O álbum "Diário" chega ao mercado em 2015 e volta a conseguir dois discos de platina.

Em 2016, Marco Paulo celebra 50 anos de carreira e realiza uma digressão para comemorar a data. À "Notícias Magazine", Marco Paulo afirma, então, a propósito: "criei um estilo e marquei uma época".

Sobre a sua mítica imagem de marca - os caracóis e o truque do microfone -, o cantor disse que "foi sempre tudo muito natural, mesmo o gesto com o microfone. O cabelo encaracolado também não foi pensado.
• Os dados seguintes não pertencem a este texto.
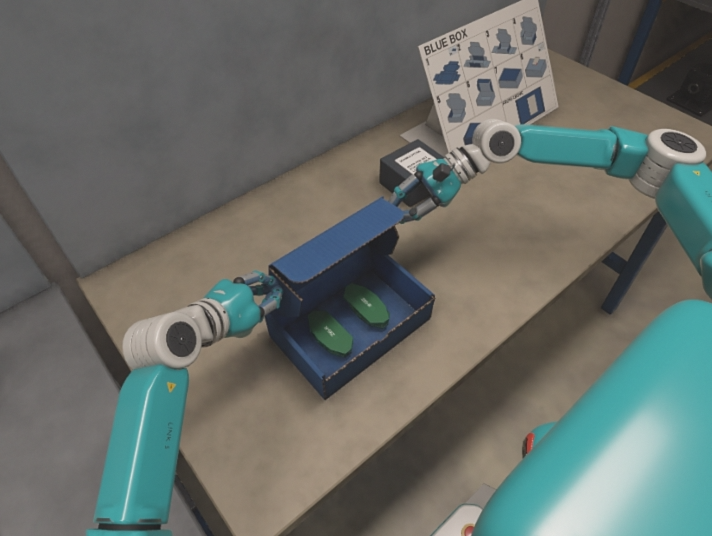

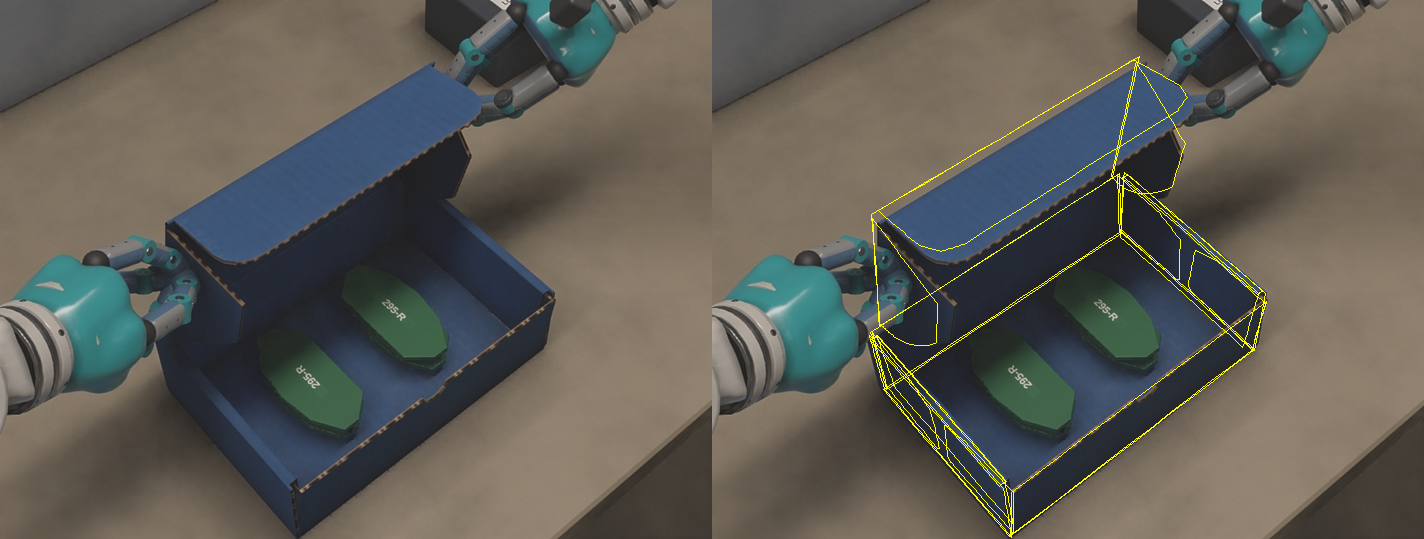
Um dia tomei duche e não sequei o cabelo. A partir daí encaracolou. Muita gente ia aos cabeleireiros pedir o meu penteado e havia quem me puxasse o cabelo para ver se era peruca. Ou se é artista ou não se é artista. Achei sempre que não podia só cantar, mas também não fui pedir a ninguém para criar uma imagem."
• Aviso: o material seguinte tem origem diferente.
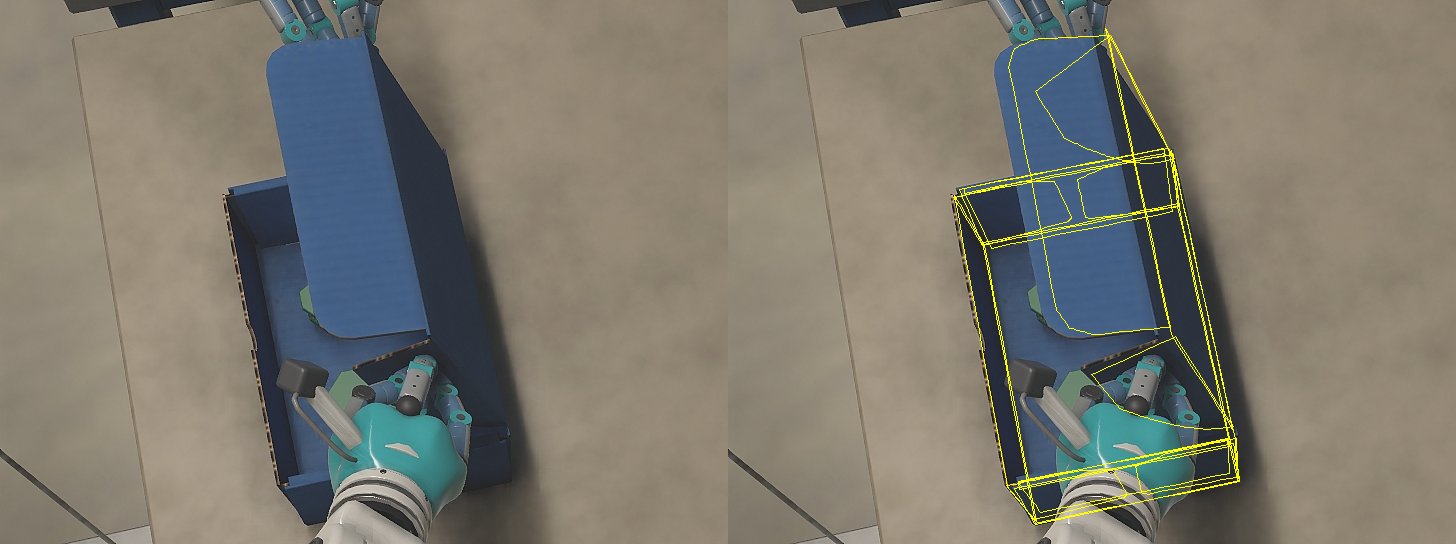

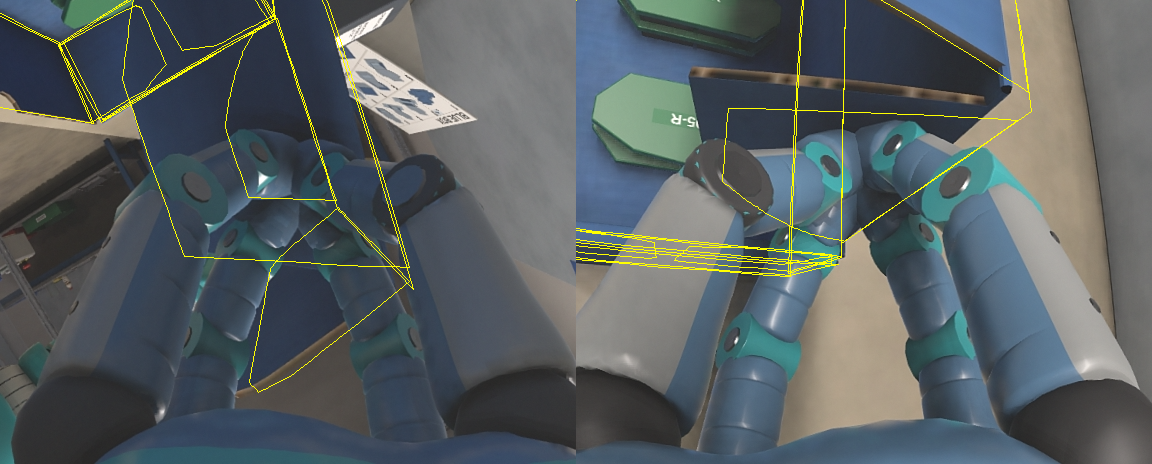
Ainda nessa entrevista, o cantor fala do diagnóstico de cancro e da fase de recuperação. "Foi‑me dito que o tumor era muito grave e que teria poucos dias de vida. Como era possível, se na véspera estava bem? Sempre pensei que era engano. A quimioterapia e a queda do cabelo foram o segundo choque. Era a minha imagem, o cabelo fazia parte dela. Sem ele, sentia‑me despido. Não era por vaidade, mas tinha gosto nele." Ainda assim, apesar da doença e de lhe terem dado poucos meses de vida, Marco Paulo admite não se ter sentido incomodado com o facto de não ter tido filhos. "Não aconteceu e nunca senti falta. Estava tão obcecado com o meu trabalho e com o sucesso que ele me proporcionava, que tinha pouca disponibilidade. Depois, nasceu o meu afilhado. O Marco António, hoje com 25 anos. É como se fosse também meu. Criar é amar. E estou bem como estou."

Reconhece ainda o facto de o seu pai não lhe ter aceitado a carreira de música como caminho certo a seguir: "Sobre dois assuntos nunca trocámos uma palavra: religião, que não era a mesma (pai protestante, filho católico) e espetáculos. Sempre que me via na televisão comentava com a minha mãe, mas nunca me disse nada. Nunca deu o braço a torcer."

Numa recente entrevista ao Diário de Notícias, Marco Paulo acrescentou: "o meu pai nunca pensou que fizesse uma carreira de 50 anos. Porque ele achava que isto era um hobby que as pessoas estavam a aplaudir muito e um ano ou dois depois esqueciam-se, que era tudo muito passageiro. Os que hoje gostavam, amanhã já não gostariam. Por isso é que gostava que ele tivesse estado presente quando comemorei os 50 anos." No entanto, o cantor diz que "não tinha de provar nada" ao seu pai, porque isso seria "entrar em despique com ele". E continua: 'Você, pai, não queria e afinal eu consegui.' Podia não ter acontecido e o meu pai não ia confrontar-me: 'Vês?'. Felizmente tive o apoio dos portugueses e das editoras com que trabalhei. O público merece o melhor que todos nós possamos fazer."

Então com 72 anos, Marco Paulo admitiu que não iria terminar a sua carreira em breve. Ao DN disse: "sou incapaz de virar as costas a um público que me foi tão fiel. Às vezes, estou sozinho e penso: "Meu Deus, como é que um dia me vou despedir?". Com 50 anos de carreira e considerado um dos cantores mais populares do país, Marco Paulo reconhece que entrar em palco ainda é um momento que valoriza e agradece: "É sagrado. É um momento sagrado. Porque o palco é uma coisa especial." Numa entrevista à rádio Observador, o artista popular comove-se ao falar sobre a saída definitiva dos palcos: "Estou-me a arrepiar todo só de pensar nesse momento."

Em 2019, a RTP Memória cria a série documental "Vejam Bem", com o jornalista Nuno Galopim. Com 10 episódios atribuídos a grandes nomes da música portuguesa, como José Mário Branco, Carlos do Carmo, Fernando Tordo, Paulo de Carvalho ou Simone de Oliveira, a série da RTP faz um tributo à música nacional. No quinto episódio, intitulado "Maravilhoso Coração", conhece-se o percurso musical de Marco Paulo.

Nuno Galopim explicou que o objetivo desse projeto era contar "as histórias de quem faz música pela sua própria voz. Entre palavras, imagens e canções vemos biografias dos grandes músicos portugueses do nosso tempo".